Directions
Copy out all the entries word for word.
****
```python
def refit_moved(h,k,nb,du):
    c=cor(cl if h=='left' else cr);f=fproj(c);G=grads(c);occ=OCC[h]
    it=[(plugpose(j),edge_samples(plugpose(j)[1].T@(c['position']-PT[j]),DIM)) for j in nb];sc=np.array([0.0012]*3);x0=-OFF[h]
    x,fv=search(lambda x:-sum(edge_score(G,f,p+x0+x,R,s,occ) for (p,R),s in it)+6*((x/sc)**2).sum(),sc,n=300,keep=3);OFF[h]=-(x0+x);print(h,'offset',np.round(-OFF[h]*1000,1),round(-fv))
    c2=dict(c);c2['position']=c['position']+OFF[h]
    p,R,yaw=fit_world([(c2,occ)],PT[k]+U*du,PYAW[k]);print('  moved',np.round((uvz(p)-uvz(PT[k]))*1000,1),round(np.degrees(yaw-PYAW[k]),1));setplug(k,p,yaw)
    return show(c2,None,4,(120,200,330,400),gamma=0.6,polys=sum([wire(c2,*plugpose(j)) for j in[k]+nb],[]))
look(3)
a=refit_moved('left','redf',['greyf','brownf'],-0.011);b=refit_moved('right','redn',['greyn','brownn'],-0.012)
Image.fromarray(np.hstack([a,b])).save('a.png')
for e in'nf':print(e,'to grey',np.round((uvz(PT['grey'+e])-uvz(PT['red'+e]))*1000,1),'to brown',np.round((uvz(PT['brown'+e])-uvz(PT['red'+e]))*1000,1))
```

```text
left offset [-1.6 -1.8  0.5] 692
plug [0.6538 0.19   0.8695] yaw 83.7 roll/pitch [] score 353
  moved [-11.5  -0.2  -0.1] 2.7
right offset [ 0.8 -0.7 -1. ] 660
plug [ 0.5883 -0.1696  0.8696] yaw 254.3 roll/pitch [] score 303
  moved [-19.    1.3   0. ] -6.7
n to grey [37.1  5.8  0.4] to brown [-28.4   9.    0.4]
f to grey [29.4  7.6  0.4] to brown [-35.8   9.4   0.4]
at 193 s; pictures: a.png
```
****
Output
```python
def refit_moved(h,k,nb,du):
    c=cor(cl if h=='left' else cr);f=fproj(c);G=grads(c);occ=OCC[h]
    it=[(plugpose(j),edge_samples(plugpose(j)[1].T@(c['position']-PT[j]),DIM)) for j in nb];sc=np.array([0.0012]*3);x0=-OFF[h]
    x,fv=search(lambda x:-sum(edge_score(G,f,p+x0+x,R,s,occ) for (p,R),s in it)+6*((x/sc)**2).sum(),sc,n=300,keep=3);OFF[h]=-(x0+x);print(h,'offset',np.round(-OFF[h]*1000,1),round(-fv))
    c2=dict(c);c2['position']=c['position']+OFF[h]
    p,R,yaw=fit_world([(c2,occ)],PT[k]+U*du,PYAW[k]);print('  moved',np.round((uvz(p)-uvz(PT[k]))*1000,1),round(np.degrees(yaw-PYAW[k]),1));setplug(k,p,yaw)
    return show(c2,None,4,(120,200,330,400),gamma=0.6,polys=sum([wire(c2,*plugpose(j)) for j in[k]+nb],[]))
look(3)
a=refit_moved('left','redf',['greyf','brownf'],-0.011);b=refit_moved('right','redn',['greyn','brownn'],-0.012)
Image.fromarray(np.hstack([a,b])).save('a.png')
for e in'nf':print(e,'to grey',np.round((uvz(PT['grey'+e])-uvz(PT['red'+e]))*1000,1),'to brown',np.round((uvz(PT['brown'+e])-uvz(PT['red'+e]))*1000,1))
```

```text
left offset [-1.6 -1.8  0.5] 692
plug [0.6538 0.19   0.8695] yaw 83.7 roll/pitch [] score 353
  moved [-11.5  -0.2  -0.1] 2.7
right offset [ 0.8 -0.7 -1. ] 660
plug [ 0.5883 -0.1696  0.8696] yaw 254.3 roll/pitch [] score 303
  moved [-19.    1.3   0. ] -6.7
n to grey [37.1  5.8  0.4] to brown [-28.4   9.    0.4]
f to grey [29.4  7.6  0.4] to brown [-35.8   9.4   0.4]
at 193 s; pictures: a.png
```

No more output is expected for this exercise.